No (sizeable) job relies so much on migrants than mushroom pickers. Migrants hold over 91 per cent of the 1,366 jobs. Other low-skilled and low-paid agriculture jobs are similarly dependent on migrants:

  • Vegetable pickers (84 per cent)
  • Fruit or nut pickers (79 per cent)
  • Poultry process workers (72 per cent)
  • Meat packers (70 per cent)

That comes as a bit of a surprise since agriculture is the industry with the lowest share of migrants (only 21 per cent). Of the 25 jobs with the least migrants, 16 are agriculture or primary industry jobs.

Farmers, the people owning and managing farms, tend to be born in Australia. Only five per cent of mixed crop and livestock farmers are migrants, for example. Only poultry farmers have a relatively high share (32 per cent) of foreign-born workers. So, we find agriculture jobs at the top and the bottom of the list.

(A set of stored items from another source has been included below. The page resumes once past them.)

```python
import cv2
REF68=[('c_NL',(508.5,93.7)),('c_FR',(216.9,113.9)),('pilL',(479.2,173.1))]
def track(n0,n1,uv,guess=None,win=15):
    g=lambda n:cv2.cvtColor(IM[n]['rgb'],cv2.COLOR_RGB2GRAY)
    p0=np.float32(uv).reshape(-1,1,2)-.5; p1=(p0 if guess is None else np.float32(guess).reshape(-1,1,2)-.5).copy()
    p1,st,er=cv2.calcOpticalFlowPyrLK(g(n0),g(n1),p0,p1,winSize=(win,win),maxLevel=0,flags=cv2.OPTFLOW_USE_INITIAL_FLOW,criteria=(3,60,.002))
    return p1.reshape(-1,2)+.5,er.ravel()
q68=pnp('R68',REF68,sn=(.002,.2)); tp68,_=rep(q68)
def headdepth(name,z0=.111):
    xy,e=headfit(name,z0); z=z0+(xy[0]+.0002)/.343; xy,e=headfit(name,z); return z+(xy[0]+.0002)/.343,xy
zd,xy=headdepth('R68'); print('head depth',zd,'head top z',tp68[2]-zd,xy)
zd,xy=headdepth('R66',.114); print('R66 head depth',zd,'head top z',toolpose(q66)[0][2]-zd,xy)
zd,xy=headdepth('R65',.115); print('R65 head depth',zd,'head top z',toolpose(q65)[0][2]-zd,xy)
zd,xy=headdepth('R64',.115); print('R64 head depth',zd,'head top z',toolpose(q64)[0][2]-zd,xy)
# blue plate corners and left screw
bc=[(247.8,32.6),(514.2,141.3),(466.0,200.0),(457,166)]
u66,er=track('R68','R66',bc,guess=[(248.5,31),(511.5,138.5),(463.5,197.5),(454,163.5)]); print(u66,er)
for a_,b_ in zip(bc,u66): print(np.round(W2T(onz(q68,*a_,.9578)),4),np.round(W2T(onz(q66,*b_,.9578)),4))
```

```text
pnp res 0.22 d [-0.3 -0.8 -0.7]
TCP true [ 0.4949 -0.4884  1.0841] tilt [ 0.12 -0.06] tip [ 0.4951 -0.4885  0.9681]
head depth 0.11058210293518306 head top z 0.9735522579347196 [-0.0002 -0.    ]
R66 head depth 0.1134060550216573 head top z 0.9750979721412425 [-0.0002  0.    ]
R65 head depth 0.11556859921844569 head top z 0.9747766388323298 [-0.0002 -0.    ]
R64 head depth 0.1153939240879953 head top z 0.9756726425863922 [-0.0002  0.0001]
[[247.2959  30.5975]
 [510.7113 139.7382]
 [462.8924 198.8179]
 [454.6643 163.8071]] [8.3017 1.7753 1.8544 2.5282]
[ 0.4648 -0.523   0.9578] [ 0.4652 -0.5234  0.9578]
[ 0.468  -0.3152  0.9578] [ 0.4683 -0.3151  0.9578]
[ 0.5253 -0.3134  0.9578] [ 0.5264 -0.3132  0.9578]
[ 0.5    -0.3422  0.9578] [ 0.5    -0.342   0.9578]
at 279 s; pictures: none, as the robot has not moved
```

The agriculture jobs that heavily rely on migrants tend to be remote, seasonal, and relatively low-paying. It was somewhat of a masterstroke to establish visa classes to get overseas workers (like backpackers) to fill these jobs.

During the pandemic, we realised the structural dangers of relying so heavily on migration for certain tasks. Across the country, farmers had trees full of wonderful fruit that just couldn’t be picked. I’d expect that living through such a devastating harvest season speeds up the automatisation of agriculture even more, with real consequences for rural ag-towns that see their population shrivelling away.

Plenty of jobs in the IT sector rely on foreign-born (and often foreign-trained) workers. The economy doesn’t care where workers come from as long as job vacancies can be filled. It’s even cheaper to grow the economy through migrant workers as the public purse doesn’t have to finance the very expensive two decades of a human’s life before they start paying tax.

I previously wrote about how the migration pipeline into Australia might be at risk of drying up. Creating a structural over-dependence on migrants in key jobs points to potential future vulnerabilities. Age- and disability-care workers are the third-most common jobs in this country and, as I argued previously, might soon become the second-largest job as Australia’s rate of ageing doubles. Currently, 41 per cent (95,000) of the 228,000 workers looking after vulnerable populations were born outside of Australia.

Any future scenario where Australia fails to attract sufficient migrant workers (pandemics, wars, political conflict) could lead to catastrophic shortages in a notoriously understaffed industry that heavily relies on migrants and can’t be off-shored. Education and training efforts should take such strategic weaknesses seriously and, at the very least, be prepared to quickly train local workers should such need ever occur.

In the meantime, have a look at your job in the list above (use the search function). Think through how your industry, your business, might need to change should the migrant pipeline ever dry up again.